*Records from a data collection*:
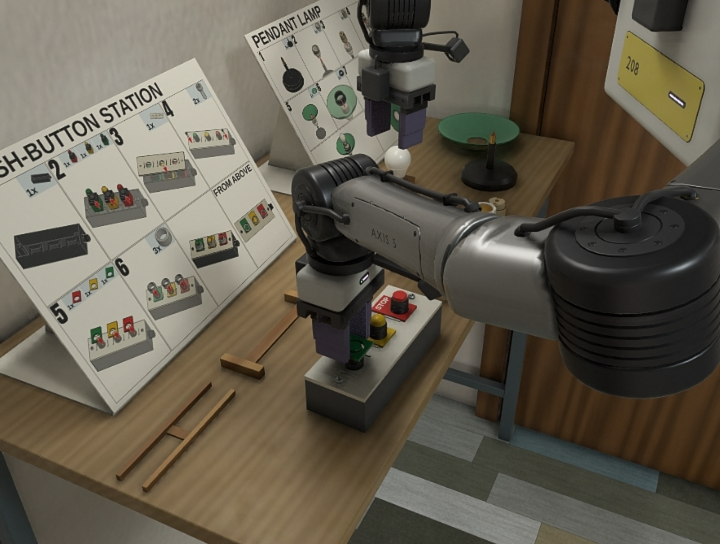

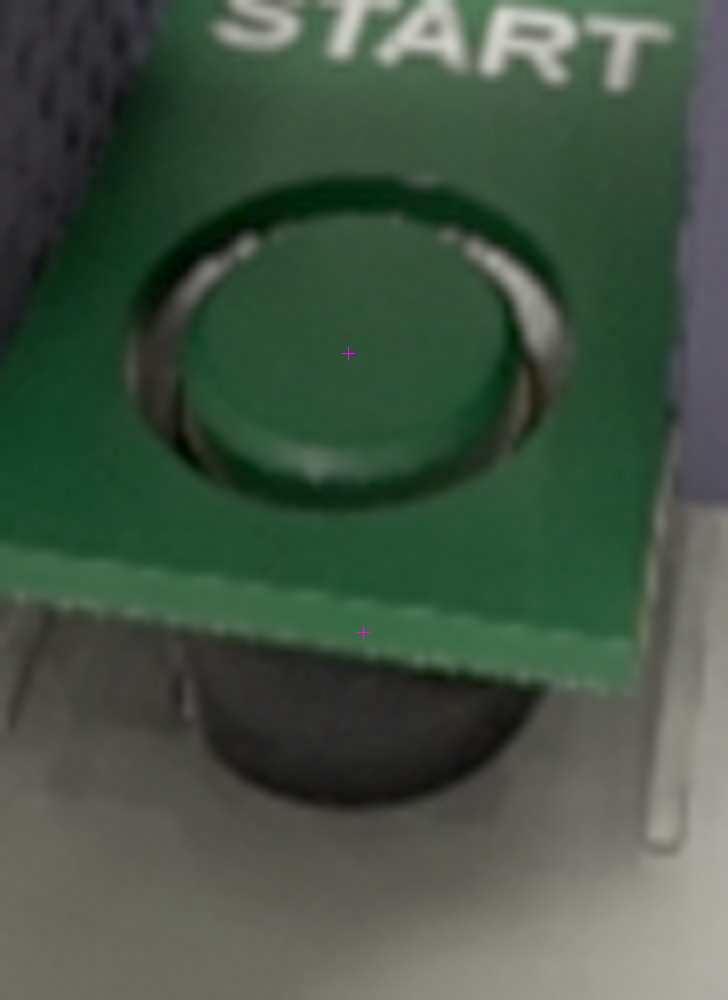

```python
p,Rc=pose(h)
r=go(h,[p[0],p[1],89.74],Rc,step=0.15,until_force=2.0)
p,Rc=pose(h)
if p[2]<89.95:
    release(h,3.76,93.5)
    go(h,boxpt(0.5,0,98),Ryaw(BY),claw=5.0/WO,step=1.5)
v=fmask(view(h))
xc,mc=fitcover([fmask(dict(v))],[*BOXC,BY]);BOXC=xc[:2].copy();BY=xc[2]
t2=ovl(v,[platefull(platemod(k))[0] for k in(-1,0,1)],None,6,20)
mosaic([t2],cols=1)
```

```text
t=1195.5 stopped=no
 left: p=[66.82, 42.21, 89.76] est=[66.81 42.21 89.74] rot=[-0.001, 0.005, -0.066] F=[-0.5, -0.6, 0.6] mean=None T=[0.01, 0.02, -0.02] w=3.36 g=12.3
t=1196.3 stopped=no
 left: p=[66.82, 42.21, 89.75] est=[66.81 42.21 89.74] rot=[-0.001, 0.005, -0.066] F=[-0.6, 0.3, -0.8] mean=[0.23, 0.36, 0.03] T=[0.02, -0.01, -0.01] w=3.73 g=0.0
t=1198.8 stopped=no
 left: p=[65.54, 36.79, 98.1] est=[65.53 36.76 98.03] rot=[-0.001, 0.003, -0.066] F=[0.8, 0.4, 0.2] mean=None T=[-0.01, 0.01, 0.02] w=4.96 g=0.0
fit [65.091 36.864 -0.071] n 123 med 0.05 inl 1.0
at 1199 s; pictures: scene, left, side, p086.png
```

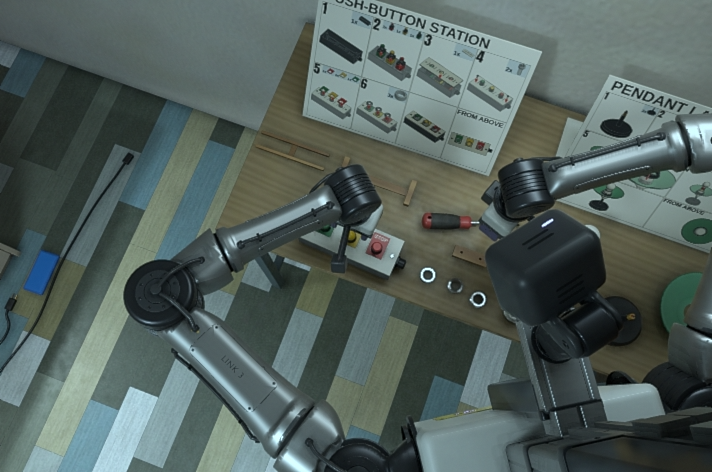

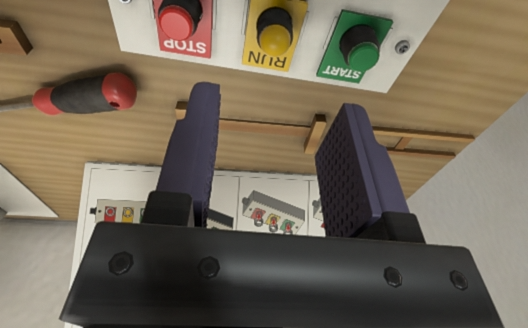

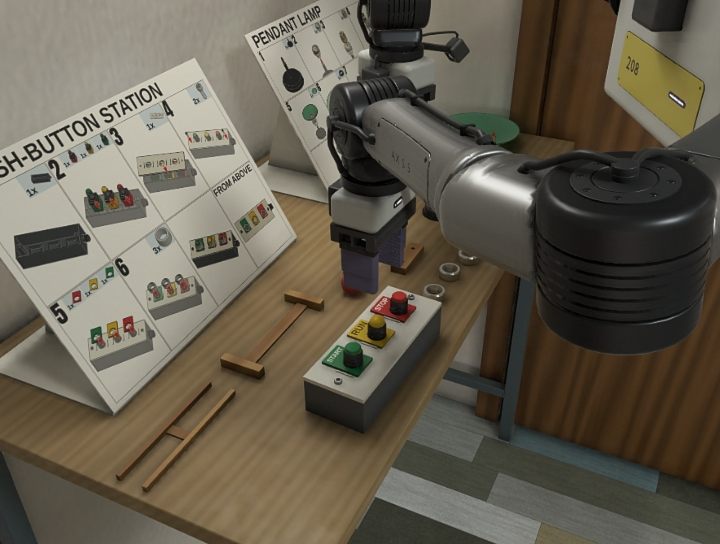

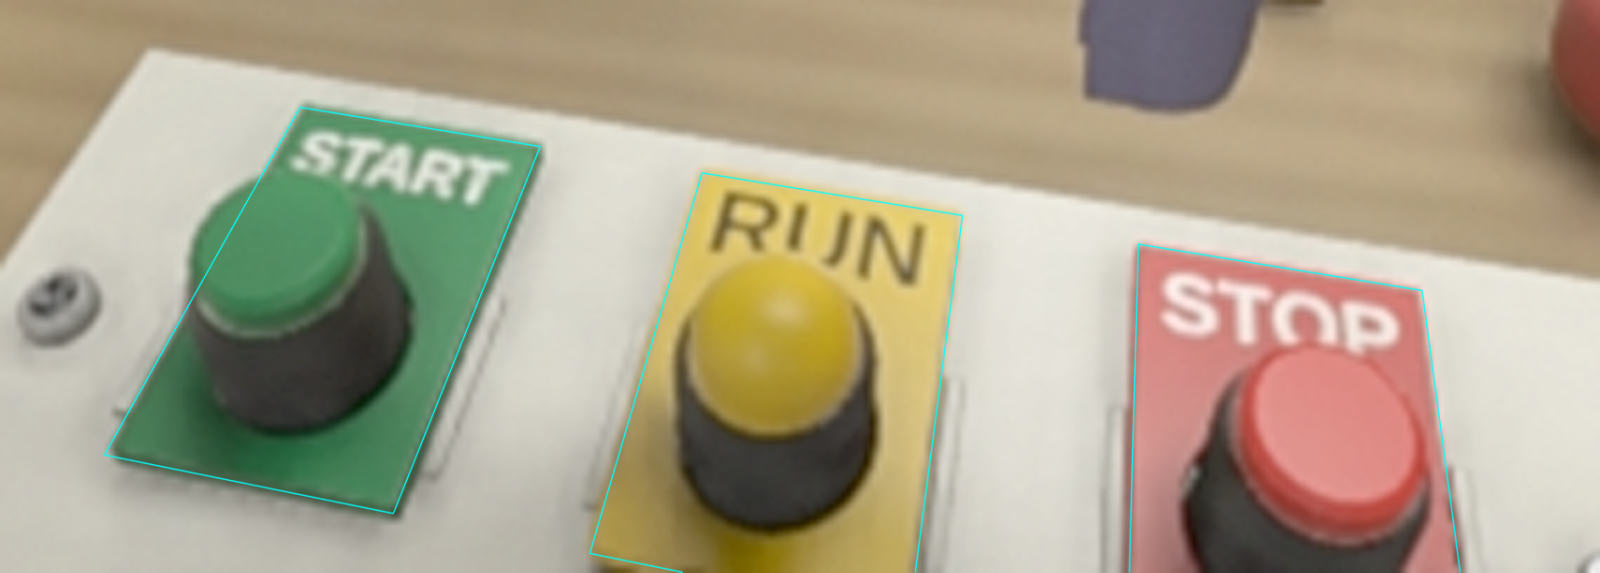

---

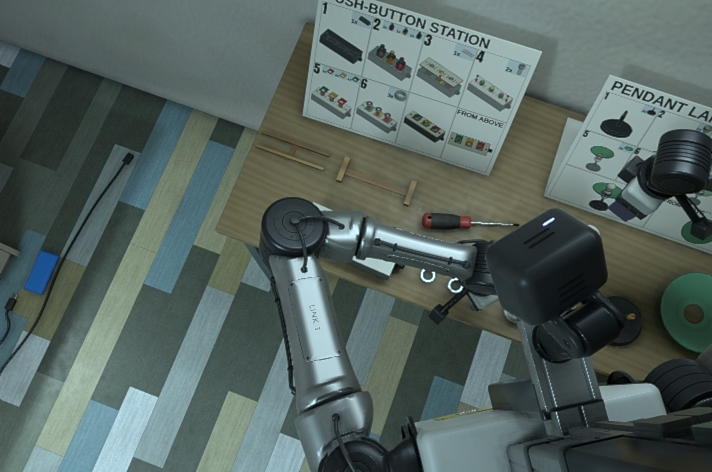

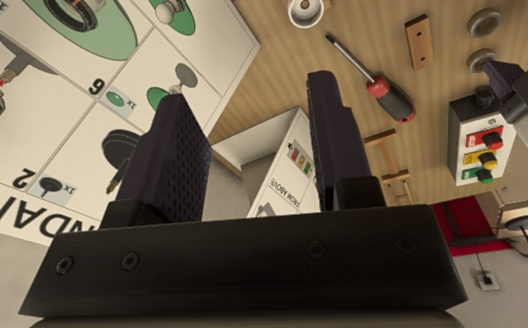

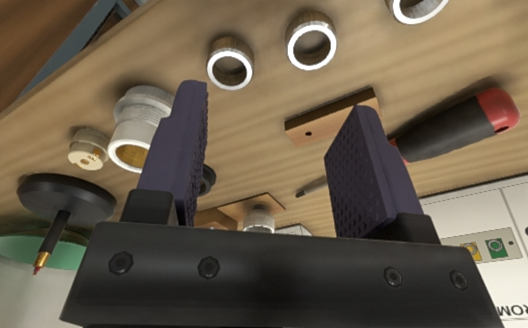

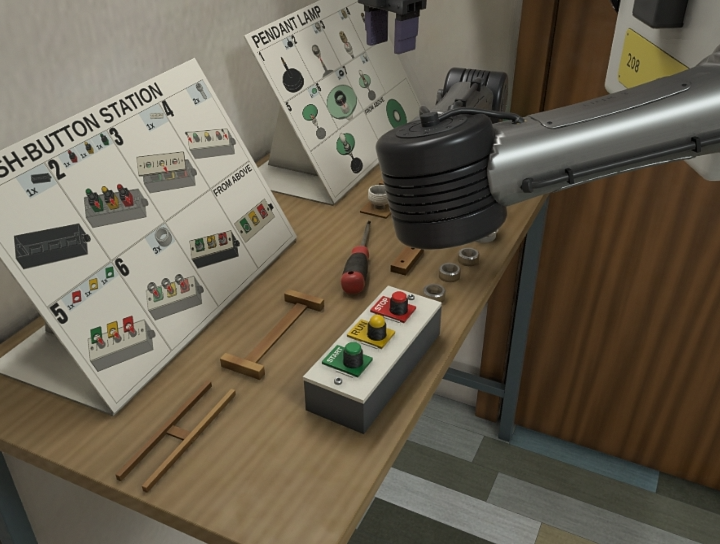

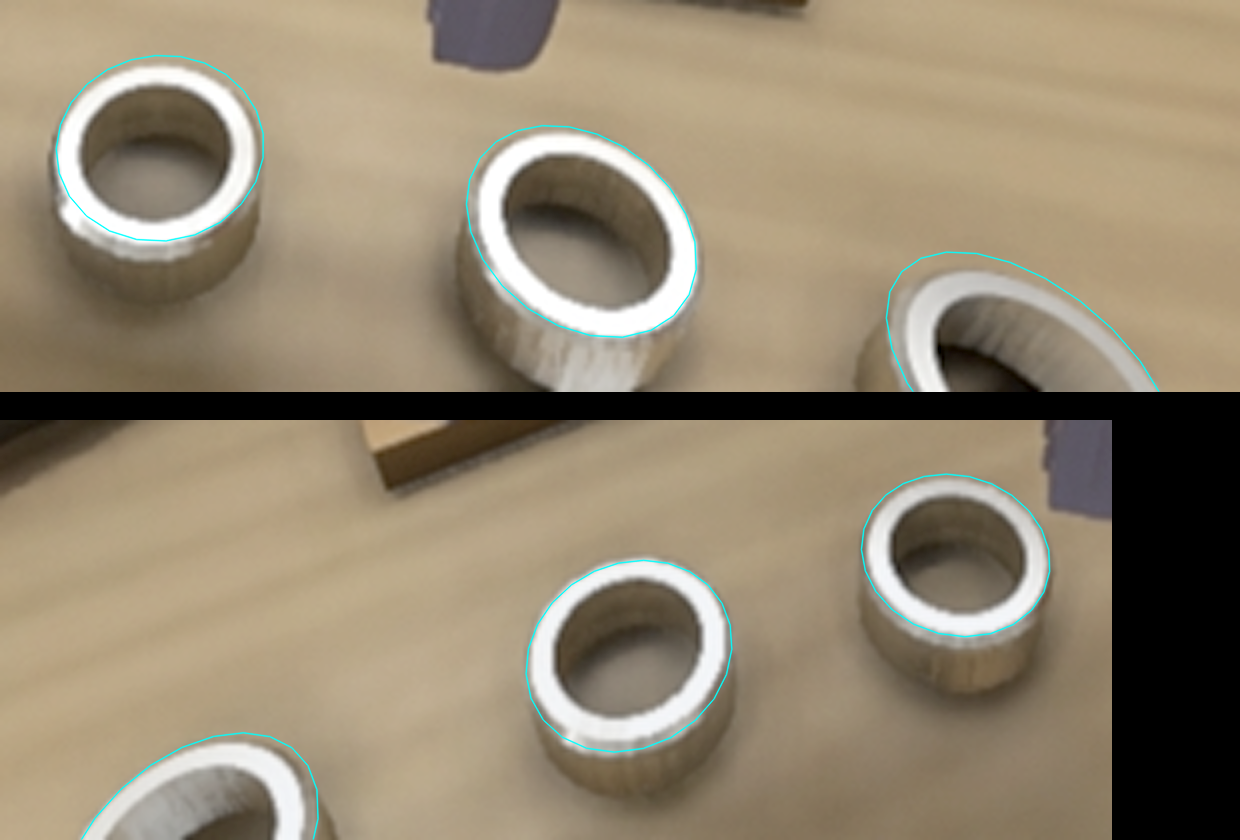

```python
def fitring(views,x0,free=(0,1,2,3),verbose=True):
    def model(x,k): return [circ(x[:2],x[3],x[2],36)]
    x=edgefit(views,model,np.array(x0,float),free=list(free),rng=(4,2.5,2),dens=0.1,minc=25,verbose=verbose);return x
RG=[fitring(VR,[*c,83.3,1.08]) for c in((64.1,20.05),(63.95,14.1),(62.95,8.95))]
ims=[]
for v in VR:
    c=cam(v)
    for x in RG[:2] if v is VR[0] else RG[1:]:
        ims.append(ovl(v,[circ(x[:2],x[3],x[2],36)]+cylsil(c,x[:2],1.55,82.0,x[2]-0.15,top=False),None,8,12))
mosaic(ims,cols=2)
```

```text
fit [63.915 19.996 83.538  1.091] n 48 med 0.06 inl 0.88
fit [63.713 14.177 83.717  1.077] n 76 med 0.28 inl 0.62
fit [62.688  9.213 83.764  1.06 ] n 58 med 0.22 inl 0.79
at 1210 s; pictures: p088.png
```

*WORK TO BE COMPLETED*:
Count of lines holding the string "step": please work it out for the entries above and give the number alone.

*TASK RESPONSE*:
2